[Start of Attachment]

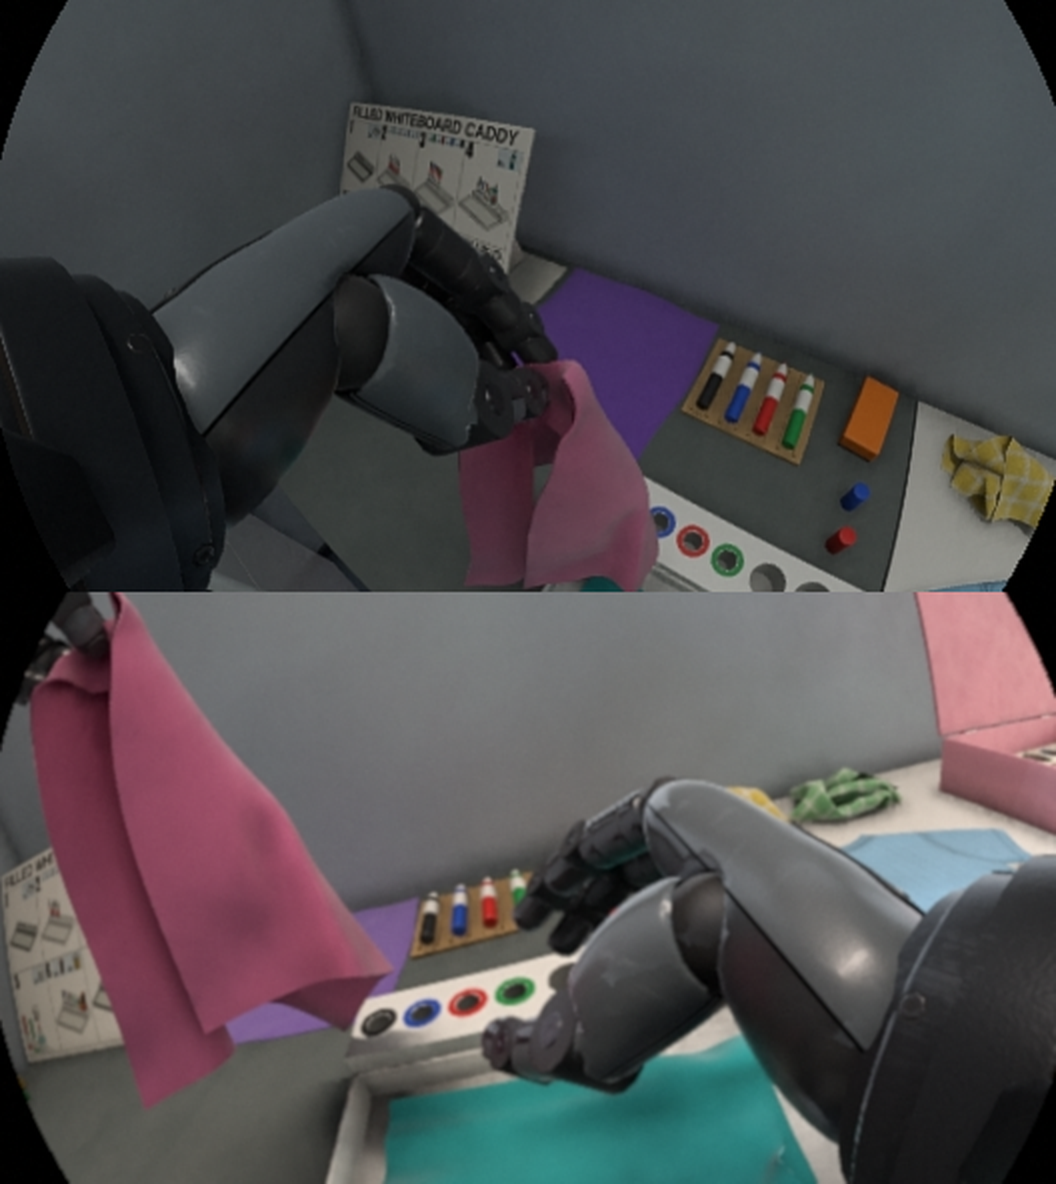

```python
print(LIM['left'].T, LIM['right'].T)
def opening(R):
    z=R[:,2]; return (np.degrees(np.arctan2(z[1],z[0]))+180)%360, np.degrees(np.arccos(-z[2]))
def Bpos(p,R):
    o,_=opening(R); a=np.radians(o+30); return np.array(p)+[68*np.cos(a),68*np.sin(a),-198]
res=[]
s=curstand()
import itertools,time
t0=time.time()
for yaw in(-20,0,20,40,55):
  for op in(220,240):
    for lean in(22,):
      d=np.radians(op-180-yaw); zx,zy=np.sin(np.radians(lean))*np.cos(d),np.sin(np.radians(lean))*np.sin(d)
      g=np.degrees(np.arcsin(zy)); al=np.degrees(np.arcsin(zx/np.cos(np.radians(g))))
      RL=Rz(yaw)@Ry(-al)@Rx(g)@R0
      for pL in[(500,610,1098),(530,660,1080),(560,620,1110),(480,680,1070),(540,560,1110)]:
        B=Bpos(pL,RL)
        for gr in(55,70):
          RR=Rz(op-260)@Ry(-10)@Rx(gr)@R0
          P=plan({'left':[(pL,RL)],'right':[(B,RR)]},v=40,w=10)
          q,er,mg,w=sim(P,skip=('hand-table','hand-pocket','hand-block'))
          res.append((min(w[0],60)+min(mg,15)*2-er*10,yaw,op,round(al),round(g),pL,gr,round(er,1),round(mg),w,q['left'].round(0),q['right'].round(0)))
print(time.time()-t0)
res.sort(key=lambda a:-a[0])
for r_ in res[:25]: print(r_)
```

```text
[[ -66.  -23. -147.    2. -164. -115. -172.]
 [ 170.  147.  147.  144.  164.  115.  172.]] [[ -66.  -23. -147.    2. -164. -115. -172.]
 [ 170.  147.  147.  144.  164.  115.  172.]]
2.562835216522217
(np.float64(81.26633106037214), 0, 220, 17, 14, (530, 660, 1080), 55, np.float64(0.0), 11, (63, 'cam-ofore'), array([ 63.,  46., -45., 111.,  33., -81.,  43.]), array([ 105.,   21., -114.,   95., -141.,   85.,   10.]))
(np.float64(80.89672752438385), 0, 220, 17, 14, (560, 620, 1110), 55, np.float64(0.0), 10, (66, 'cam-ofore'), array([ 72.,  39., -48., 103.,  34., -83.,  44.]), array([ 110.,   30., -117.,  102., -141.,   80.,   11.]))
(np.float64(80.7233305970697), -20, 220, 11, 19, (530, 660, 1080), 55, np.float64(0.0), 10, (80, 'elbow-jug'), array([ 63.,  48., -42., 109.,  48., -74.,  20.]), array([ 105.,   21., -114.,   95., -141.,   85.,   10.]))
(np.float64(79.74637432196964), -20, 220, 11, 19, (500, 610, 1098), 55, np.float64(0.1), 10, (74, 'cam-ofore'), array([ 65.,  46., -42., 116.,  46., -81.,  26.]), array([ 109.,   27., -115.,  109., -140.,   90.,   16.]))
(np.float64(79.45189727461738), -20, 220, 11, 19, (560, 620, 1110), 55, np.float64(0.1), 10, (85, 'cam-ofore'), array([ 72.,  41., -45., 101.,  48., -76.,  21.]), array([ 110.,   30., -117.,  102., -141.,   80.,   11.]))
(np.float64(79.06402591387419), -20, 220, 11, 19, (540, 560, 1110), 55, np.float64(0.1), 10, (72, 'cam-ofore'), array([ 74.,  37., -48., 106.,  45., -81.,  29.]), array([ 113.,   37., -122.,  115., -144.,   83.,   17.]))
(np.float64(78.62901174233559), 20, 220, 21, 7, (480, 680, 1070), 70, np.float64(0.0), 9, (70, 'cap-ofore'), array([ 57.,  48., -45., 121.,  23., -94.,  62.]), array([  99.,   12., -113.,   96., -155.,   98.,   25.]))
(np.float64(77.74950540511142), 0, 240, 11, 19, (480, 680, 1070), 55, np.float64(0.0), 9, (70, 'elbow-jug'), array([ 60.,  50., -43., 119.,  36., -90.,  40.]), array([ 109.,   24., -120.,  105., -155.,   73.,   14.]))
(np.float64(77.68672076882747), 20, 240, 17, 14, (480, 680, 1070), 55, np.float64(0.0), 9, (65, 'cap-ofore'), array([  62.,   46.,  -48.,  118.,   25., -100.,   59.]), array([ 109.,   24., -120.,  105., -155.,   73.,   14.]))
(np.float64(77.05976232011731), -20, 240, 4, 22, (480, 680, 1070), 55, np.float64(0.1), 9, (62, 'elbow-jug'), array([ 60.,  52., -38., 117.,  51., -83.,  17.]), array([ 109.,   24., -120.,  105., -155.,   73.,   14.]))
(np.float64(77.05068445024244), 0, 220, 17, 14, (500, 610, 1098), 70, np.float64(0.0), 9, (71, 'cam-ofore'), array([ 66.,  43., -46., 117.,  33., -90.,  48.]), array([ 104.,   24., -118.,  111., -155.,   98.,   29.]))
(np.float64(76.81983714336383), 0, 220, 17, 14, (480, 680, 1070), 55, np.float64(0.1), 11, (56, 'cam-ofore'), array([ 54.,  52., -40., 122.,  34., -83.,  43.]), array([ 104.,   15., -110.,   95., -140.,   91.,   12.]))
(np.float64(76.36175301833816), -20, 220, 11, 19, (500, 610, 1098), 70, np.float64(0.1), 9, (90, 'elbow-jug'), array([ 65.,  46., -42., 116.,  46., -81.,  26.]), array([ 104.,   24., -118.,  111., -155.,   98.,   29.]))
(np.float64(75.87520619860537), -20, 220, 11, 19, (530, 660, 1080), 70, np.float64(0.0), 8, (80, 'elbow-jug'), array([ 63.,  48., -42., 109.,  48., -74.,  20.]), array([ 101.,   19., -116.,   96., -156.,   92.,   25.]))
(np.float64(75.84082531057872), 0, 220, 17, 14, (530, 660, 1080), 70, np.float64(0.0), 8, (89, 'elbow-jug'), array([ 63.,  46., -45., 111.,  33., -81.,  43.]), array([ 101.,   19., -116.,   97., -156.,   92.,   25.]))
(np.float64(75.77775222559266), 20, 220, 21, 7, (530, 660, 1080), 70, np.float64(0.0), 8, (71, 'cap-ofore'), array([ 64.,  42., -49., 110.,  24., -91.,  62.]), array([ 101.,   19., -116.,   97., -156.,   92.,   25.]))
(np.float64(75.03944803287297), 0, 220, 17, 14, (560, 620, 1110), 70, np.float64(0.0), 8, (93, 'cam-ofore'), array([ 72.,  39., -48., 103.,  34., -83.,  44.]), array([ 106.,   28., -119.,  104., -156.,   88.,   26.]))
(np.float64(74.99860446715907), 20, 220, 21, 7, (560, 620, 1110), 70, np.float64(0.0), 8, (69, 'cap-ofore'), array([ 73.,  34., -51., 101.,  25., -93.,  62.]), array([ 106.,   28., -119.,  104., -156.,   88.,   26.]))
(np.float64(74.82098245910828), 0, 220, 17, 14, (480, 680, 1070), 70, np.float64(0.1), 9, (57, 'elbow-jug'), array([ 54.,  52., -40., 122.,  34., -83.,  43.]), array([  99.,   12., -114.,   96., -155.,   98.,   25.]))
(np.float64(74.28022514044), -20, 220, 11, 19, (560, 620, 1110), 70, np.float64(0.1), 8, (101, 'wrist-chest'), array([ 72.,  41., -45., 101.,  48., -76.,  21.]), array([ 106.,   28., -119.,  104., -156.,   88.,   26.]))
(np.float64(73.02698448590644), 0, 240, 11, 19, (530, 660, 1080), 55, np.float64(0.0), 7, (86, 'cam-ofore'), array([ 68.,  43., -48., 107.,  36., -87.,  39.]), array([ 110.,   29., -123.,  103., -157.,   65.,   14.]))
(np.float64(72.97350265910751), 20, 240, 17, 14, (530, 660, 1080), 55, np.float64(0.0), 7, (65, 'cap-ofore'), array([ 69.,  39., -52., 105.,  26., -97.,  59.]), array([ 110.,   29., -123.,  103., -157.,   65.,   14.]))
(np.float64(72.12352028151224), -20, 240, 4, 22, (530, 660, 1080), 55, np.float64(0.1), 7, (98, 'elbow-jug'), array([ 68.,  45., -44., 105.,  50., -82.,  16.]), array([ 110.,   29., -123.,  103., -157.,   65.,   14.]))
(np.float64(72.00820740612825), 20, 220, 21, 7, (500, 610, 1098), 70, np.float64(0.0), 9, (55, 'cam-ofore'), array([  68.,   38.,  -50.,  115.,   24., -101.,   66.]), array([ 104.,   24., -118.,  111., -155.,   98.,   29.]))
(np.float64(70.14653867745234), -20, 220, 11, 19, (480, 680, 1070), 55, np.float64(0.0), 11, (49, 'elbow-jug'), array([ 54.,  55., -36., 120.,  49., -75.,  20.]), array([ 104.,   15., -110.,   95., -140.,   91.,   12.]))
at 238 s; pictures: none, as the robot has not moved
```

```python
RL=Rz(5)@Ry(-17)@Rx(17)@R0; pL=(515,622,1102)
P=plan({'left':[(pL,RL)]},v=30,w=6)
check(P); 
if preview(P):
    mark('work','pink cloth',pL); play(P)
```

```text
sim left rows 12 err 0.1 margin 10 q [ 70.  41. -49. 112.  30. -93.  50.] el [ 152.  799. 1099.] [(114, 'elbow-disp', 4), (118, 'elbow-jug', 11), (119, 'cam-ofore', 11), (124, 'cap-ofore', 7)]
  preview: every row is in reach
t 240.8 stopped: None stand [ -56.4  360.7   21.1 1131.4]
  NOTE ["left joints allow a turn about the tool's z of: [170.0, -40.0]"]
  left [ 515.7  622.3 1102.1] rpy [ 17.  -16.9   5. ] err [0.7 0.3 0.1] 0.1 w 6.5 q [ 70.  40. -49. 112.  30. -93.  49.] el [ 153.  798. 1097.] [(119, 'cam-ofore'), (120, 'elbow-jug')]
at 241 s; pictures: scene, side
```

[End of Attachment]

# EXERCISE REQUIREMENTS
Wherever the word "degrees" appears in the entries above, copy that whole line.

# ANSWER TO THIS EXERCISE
    z=R[:,2]; return (np.degrees(np.arctan2(z[1],z[0]))+180)%360, np.degrees(np.arccos(-z[2]))
      g=np.degrees(np.arcsin(zy)); al=np.degrees(np.arcsin(zx/np.cos(np.radians(g))))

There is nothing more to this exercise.